Gordon Ryan mocno podupadł na zdrowiu. Poważne problemy pięciokrotnego Mistrza Świata ADCC!
Gordon Ryan mocno podupadł na zdrowiu, wobec czego zniknął z mediów społecznościowych – przynajmniej, jeśli chodzi o kontent czysto-sportowy.
Gordon Ryan przez jednych uważany jest za największego grapplera no-gi wszechczasów, a przez drugich za oszusta, który wszystko, co osiągnął, zawdzięcza niedozwolonym specyfikom. Niezależnie, jak postrzegacie jego postać, to nie można odmówić mu ogromnych umiejętności w BJJ.
Niestety, ostatni rok dla pięciokrotnego Mistrza Świata ADCC nie był zbyt udany.
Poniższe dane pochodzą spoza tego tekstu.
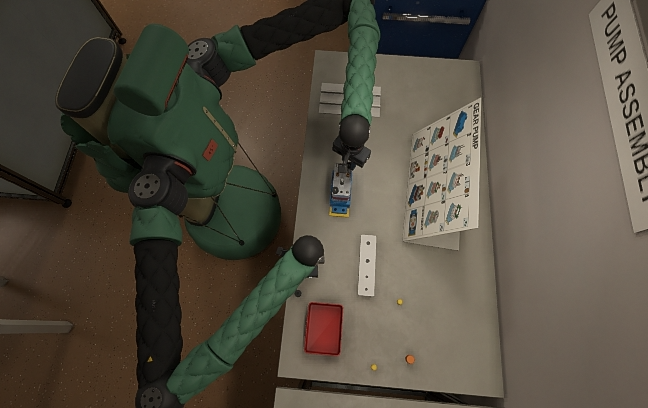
Amerykanin od jakiegoś czasu boryka się z poważnymi problemami zdrowotnymi, które uniemożliwiają mu normalne funkcjonowanie. Ba! King w 2023 roku nie stoczył żadnej walki, co więcej, nawet nie trenował.
Ostatnio Ryan częściej jest w szpitalu niż na macie. W maju ubiegłego roku Gordon przeszedł operację, ale choroba wróciła jak bumerang. Grappler ostatnio poinformował na swoich mediach społecznościowych, że ostatni miesiąc spędził w łóżku z powodu kłopotów z żołądkiem. Na dodatek stracił 9 kilogramów wagi.
Wszyscy moi bliscy wiedzą, że przez ostatni miesiąc w zasadzie byłem przykuty do łóżka. Praktycznie nie mogłem jeść, nie było także mowy o prawdziwym treningu. Dziś udało mi się wreszcie zrobić coś więcej niż tylko lekki trening. Pierwszy raz od dawna porządnie zrobiłem nogi na siłowni. Schudłem 9 kilogramów, teraz mieszczę się w limicie kategorii półciężkiej. Cóż pewnie jestem najlepiej dociętym gościem na świecie
ZOBACZ TAKŻE: Mateusz Gamrot w dół, a Oleksiejczuk w górę – czyli zmiany w karcie walk UFC 299!
Ciężko powiedzieć, kiedy Gordon Ryan powróci do regularnych startów. 28-latek pozostaje dobrej myśli, wierząc, iż nowe leki pomogą mu wrócić do pełni sił. Z pewnością traci na tym cała dyscyplina. Ryan rok temu podpisał lukratywny kontrakt z FloSports opiewający na kilka walk, lecz to musi jeszcze poczekać.